Liv had never written about babies in her life, but she let that slide. She just kept the smile burning all the way into Bonnie’s perfectly coordinated kitchenette where a fresh-faced man was making coffee.
‘Myron, honey, this is the journalist who’s going to write about the birth. .’
Liv shook his hand, her face beginning to ache from the effort of her smile. All she wanted to do was go home, crawl under her duvet and cry. Instead she surveyed the room, taking in the creaminess and the carefully grouped objects — the scented tea-lights blending the smell of roses with the coffee, the wicker boxes containing nothing but air — all sold in matching sets of three by the IKEA cash registers.
‘Lovely home. .’ She knew that’s what was expected. She thought of her own apartment, choked with plants and the smell of loam; a potting shed with a bed, one ex-boyfriend had called it. Why couldn’t she just live like regular folk, and be happy and content? She glanced out at their pristine yard, a green square of grass fringed with Cypress leylandii that would dwarf the house in two summers unless pruned drastically and often. Two of the trees were already yellowing slightly. Maybe nature would do the job for them. It was her knowledge of plants, and their healing properties in particular, that had landed Liv this gig in the first place.
‘Adamsen, you know about plants and shit,’ the conversation had started prosaically enough when Rawls Baker, proprietor and editor at large of the New Jersey Inquirer cornered her in the elevator earlier in the week. The next thing she knew she’d been cut from the crime desk, her usual beat on the darker side of the journalistic street, and charged with producing two thousand words under the
heading ‘Natural Childbirth — as Mother Nature Intended?’ for the Sunday health pullout. She’d moonlighted before with the occasional gardening article, but she’d never done medical.
‘Ain’t a whole lot of medicine involved, far as I can see,’ Rawls had said as he marched out of the elevator. ‘Just find me someone relatively sane who nevertheless wants to have their baby in a pool or a forest glade without any pain relief bar plant extracts and give me the human interest story with a few facts. And they’d better be a citizen. I don’t want to read about any damned hippies.’

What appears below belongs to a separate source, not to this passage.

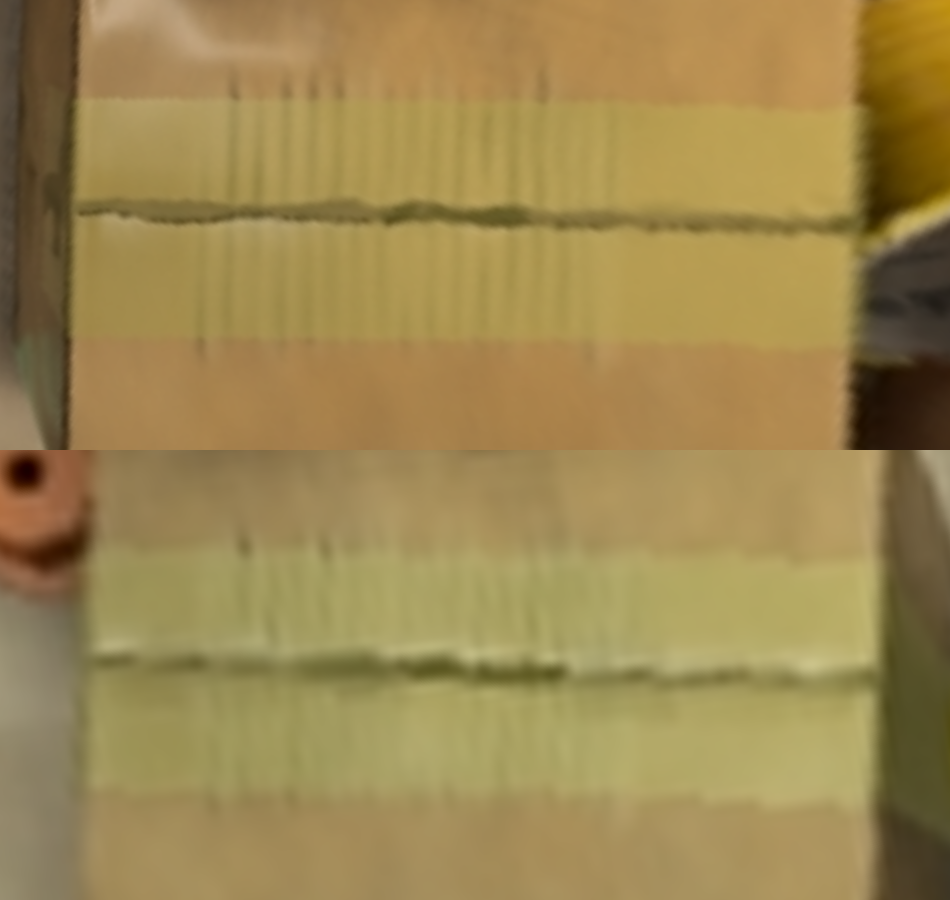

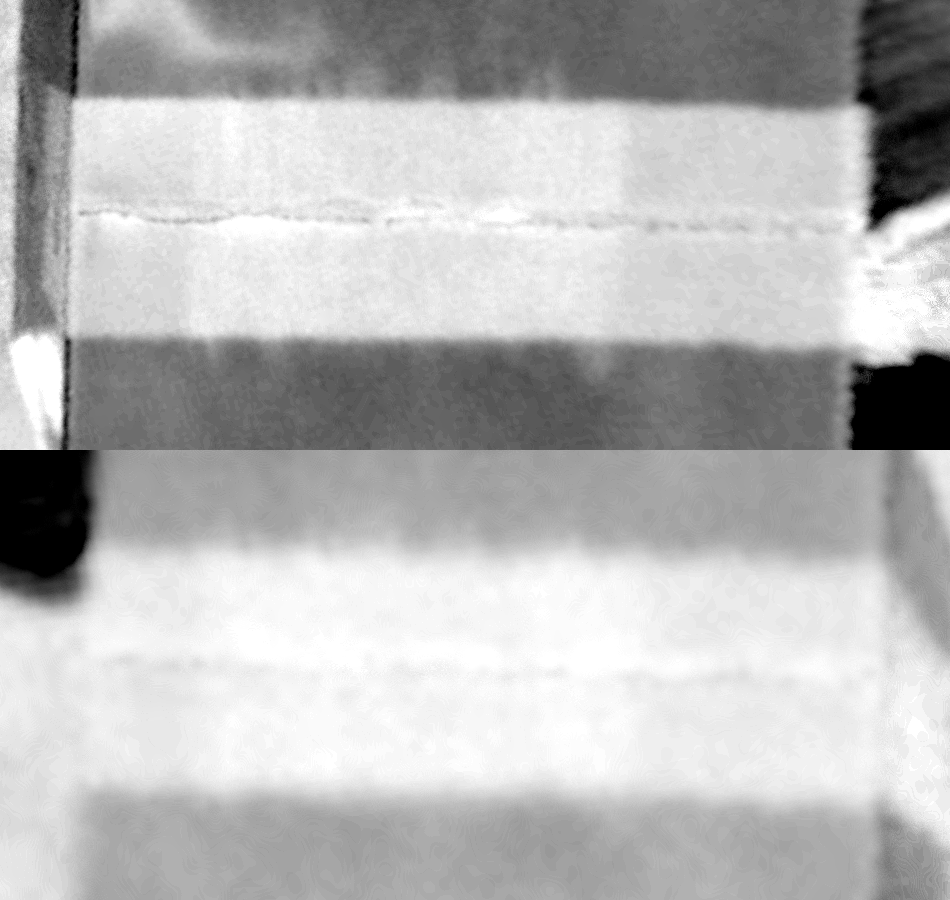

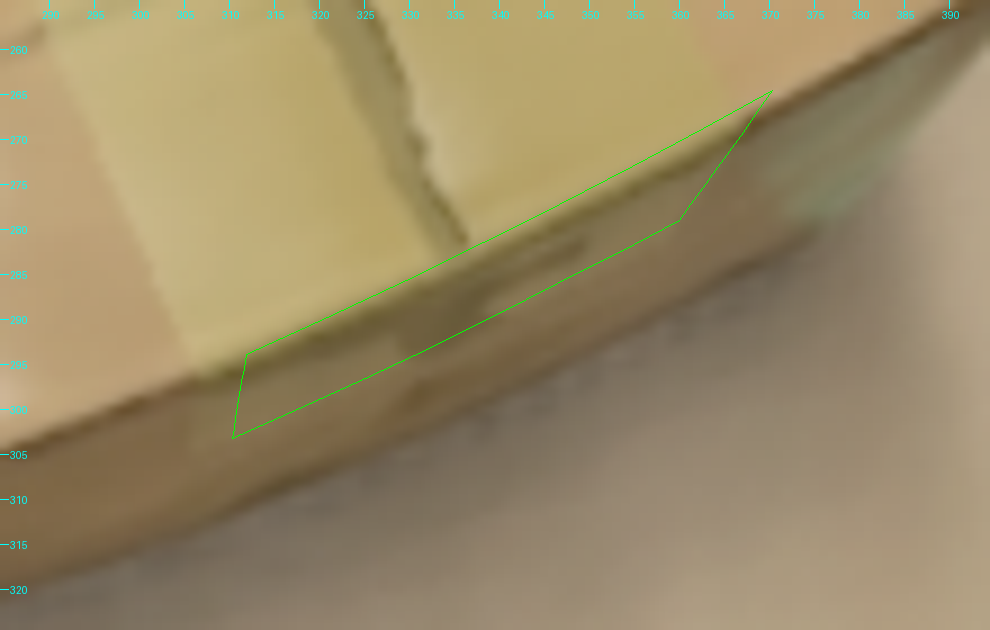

Liv found Bonnie through her usual contacts. She was a traffic cop with the Jersey State Police, which took her about as far from being a hippy as you could get. You couldn’t practice Peace and Love when dealing with the daily nightmare of the New Jersey turnpike. Yet here she was now, radiant on her L-shaped sofa, clutching the hand of her practical, lab scientist husband, talking passionately about natural childbirth like a fully paid-up earth mother.
Yes — it was her first child. Children, actually; she was expecting twins.
No — she didn’t know what sex they were; they wanted it to be a surprise.
Yes — Myron did have some reservations, working in the scientific field and all, and yes — she had considered the usual obstetric route, but as women had been giving birth for generations without modern medicine she strongly felt it was better for the babies to let things take their natural course.
She’s having the baby, Myron added in his gentle, boyish way as he stroked her hair and smiled lovingly down at her. She doesn’t need me to tell her what’s best.